My scale won't weigh me. 

I decided to check out how far out of control I've gotten and I can't.

Then I got up and saw in my reflection how low my belly is hanging and I wondered if I really need to know what I weigh.  I can already see that I am in trouble.

Where is my trigger?  When will I find it?

I hope my therapist can help me.  So far it's been great.  It is like having a friend to talk to.  I don't really have any of those.

I used to work with this lady that was a major motivator.  I wish she were still in my life.  Not for any great reason that I wish we were still friends, just on a selfish level that she never let me get away with giving up.  I get away with it with everyone else.  Sometimes I wonder if I am pushing things as far as I can?  When I was in high school I never did my assignments until the last minute until I had some sort of outside pressure. 

When I lost all the weight before I did it with the help of a trainer that kicked my ass.  Do I need someone to be accountable to?  Who?  I can't afford to pay anyone anymore like I did before. 

HELP.

I just don't know who I am anymore.  I was telling my therapist about how I usually react to things and just by telling her I realized I don't really react those ways now.  I've changed who I am and I know it is because of the weight.

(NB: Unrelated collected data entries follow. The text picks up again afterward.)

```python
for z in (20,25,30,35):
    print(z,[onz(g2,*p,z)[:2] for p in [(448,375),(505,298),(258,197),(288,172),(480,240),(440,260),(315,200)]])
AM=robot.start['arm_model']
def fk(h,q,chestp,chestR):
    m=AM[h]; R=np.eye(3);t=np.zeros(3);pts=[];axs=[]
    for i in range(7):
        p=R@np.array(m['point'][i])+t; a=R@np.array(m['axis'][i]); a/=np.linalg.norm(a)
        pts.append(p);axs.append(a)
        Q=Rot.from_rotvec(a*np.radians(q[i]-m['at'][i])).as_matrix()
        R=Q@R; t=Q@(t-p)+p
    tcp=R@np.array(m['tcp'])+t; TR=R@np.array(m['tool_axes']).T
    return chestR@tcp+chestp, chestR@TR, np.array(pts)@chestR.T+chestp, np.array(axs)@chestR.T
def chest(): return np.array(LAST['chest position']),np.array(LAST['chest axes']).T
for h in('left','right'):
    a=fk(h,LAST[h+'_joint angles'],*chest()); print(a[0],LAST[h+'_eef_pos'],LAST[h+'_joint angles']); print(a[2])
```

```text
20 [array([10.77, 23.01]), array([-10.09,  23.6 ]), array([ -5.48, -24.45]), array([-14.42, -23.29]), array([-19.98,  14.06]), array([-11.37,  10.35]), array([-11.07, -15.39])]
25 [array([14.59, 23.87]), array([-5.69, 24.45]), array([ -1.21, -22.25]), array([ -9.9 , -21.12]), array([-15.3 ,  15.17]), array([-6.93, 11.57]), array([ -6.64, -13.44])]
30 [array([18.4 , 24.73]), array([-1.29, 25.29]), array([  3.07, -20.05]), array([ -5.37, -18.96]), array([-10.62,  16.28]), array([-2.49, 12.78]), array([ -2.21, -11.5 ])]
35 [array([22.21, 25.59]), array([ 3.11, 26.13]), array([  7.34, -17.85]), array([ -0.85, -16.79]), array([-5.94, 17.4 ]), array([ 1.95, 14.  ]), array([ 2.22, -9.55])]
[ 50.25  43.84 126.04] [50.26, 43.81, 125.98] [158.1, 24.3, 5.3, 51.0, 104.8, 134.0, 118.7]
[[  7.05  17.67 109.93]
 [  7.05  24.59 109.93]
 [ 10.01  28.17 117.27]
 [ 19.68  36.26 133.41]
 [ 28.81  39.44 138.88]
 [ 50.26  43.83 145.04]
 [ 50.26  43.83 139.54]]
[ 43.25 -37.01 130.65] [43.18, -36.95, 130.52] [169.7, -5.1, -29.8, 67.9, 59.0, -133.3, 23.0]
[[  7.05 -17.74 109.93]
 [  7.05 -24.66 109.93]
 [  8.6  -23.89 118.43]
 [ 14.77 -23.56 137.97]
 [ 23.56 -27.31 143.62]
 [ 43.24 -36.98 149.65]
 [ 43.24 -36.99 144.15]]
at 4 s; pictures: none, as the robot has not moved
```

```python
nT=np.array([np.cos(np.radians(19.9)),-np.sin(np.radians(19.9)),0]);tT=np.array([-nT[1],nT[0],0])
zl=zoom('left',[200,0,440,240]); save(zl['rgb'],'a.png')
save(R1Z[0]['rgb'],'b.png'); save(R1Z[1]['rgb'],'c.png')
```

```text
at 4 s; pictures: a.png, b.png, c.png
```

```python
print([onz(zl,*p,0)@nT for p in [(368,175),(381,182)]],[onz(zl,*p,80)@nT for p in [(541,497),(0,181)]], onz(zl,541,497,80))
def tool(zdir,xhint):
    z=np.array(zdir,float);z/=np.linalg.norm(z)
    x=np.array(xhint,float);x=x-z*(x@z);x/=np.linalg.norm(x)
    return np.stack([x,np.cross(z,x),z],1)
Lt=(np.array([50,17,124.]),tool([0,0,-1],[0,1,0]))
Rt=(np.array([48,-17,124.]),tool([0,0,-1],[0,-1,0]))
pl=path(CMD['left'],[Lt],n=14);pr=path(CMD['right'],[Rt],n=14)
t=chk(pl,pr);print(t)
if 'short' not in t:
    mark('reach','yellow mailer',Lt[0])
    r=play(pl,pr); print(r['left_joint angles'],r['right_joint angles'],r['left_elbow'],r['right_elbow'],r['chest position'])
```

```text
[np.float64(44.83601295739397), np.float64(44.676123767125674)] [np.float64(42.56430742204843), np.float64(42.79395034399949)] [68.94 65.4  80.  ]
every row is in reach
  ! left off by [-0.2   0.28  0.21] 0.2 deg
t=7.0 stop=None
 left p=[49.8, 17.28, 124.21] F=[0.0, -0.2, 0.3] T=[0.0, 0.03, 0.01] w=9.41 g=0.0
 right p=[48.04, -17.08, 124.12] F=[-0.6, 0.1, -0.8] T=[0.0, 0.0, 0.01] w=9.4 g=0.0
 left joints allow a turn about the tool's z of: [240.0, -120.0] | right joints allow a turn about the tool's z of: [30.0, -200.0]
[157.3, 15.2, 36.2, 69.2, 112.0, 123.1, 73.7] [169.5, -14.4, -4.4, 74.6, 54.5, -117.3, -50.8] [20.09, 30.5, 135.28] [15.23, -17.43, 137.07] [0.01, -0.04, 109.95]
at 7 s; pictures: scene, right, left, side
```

Hmmmmm.  I think I am done ranting now.  First step, go find a scale that can weigh me.

Another First

 I started therapy today. 

Well, I actually started Saturday, but I wasn't happy with the person I was assigned and started over today.  I feel so much better with my new therapist, a woman.

Most of today was just spent crying.  I wish I could control that, but I guess I feel so hopeless and out of control it makes me sad.  


I really see me getting something out of seeing her, so in that way, I guess I am hopeful.

Of course on my way home I had Dairy Queen.  I promise to start doing better, I am working up to it.


Scale-o-phobia

I am sure that they have a real definition of being afraid of the scale, but I am too lazy to look for it.

I need to see the numbers so I can be realistic about what has happened to my body.  However, I know the second I see what is really going on, I am going to have to face it and that doesn't sound like a good time to me.

I read someone's post yesterday about going to therapy.  I am beginning to think that might not be a bad idea to me.  The only thing I wonder about is, where do you start?  What do you say when you get in there?  Hi, I'm Lee and I can't figure out why I can't stay on a diet/life change/etc for more than 3 months?

I also am a person that likes to take personal responsibility for my failures.  I am sure there are plenty of things I could blame on others like my mother, but I am ultimately the one putting the food in my mouth and it just shouldn't be this hard.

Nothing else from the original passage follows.